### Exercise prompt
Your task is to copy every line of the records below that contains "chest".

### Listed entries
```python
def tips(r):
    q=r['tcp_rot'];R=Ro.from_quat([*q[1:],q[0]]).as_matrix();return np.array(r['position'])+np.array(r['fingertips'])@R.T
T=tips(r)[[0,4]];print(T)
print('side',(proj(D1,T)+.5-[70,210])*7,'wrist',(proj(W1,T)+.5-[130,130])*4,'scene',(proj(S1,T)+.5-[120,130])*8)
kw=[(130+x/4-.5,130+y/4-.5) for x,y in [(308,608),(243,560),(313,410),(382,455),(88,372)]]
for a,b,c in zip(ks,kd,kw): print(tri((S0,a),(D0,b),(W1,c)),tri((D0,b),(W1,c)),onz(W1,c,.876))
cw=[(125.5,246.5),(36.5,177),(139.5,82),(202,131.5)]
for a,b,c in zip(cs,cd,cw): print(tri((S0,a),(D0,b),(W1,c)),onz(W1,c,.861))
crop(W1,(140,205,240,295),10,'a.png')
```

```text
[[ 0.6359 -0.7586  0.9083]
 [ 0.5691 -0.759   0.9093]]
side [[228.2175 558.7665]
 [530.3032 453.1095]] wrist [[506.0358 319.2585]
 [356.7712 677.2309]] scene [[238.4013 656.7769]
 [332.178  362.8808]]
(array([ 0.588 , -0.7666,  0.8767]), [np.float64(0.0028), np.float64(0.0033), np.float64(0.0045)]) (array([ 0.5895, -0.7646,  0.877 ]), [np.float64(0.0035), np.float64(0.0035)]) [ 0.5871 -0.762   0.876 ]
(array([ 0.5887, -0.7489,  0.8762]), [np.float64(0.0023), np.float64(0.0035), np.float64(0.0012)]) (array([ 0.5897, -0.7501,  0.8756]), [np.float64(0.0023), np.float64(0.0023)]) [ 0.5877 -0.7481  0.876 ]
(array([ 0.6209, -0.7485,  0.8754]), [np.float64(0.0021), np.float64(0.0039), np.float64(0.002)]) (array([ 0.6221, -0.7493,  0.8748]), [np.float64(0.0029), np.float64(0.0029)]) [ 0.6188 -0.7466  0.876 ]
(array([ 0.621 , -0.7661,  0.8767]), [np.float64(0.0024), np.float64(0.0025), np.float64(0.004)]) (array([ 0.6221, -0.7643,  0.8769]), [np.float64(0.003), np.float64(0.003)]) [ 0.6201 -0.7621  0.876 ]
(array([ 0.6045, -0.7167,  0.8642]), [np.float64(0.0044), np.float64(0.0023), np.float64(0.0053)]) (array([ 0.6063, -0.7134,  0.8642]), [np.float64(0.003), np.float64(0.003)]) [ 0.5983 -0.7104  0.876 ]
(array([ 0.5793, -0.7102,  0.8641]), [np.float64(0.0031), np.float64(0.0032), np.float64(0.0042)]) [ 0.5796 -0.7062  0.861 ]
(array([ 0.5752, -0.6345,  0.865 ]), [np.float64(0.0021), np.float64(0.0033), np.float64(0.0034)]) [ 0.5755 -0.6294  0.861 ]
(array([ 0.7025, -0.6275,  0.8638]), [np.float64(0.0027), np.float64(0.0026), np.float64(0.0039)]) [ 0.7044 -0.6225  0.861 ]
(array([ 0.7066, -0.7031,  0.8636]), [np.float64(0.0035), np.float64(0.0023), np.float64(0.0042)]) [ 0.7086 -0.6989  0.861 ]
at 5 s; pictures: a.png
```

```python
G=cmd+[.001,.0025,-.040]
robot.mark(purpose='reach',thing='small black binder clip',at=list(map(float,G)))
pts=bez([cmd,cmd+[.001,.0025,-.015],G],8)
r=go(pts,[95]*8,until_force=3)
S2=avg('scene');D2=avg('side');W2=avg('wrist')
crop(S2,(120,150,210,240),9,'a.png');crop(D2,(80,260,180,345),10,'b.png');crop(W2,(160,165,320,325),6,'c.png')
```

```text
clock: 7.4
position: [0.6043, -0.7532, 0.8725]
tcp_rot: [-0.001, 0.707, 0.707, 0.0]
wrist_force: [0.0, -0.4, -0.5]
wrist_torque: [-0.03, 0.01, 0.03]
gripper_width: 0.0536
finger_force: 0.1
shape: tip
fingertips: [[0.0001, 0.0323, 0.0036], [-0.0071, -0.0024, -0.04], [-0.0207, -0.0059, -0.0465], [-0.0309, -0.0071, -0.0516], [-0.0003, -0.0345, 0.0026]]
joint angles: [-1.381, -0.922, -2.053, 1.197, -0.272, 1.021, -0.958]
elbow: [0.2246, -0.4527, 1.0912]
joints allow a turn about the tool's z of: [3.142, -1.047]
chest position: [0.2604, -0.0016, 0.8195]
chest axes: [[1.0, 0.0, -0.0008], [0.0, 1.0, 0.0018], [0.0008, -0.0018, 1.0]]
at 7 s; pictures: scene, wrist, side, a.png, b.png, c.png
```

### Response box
chest position: [0.2604, -0.0016, 0.8195]
chest axes: [[1.0, 0.0, -0.0008], [0.0, 1.0, 0.0018], [0.0008, -0.0018, 1.0]]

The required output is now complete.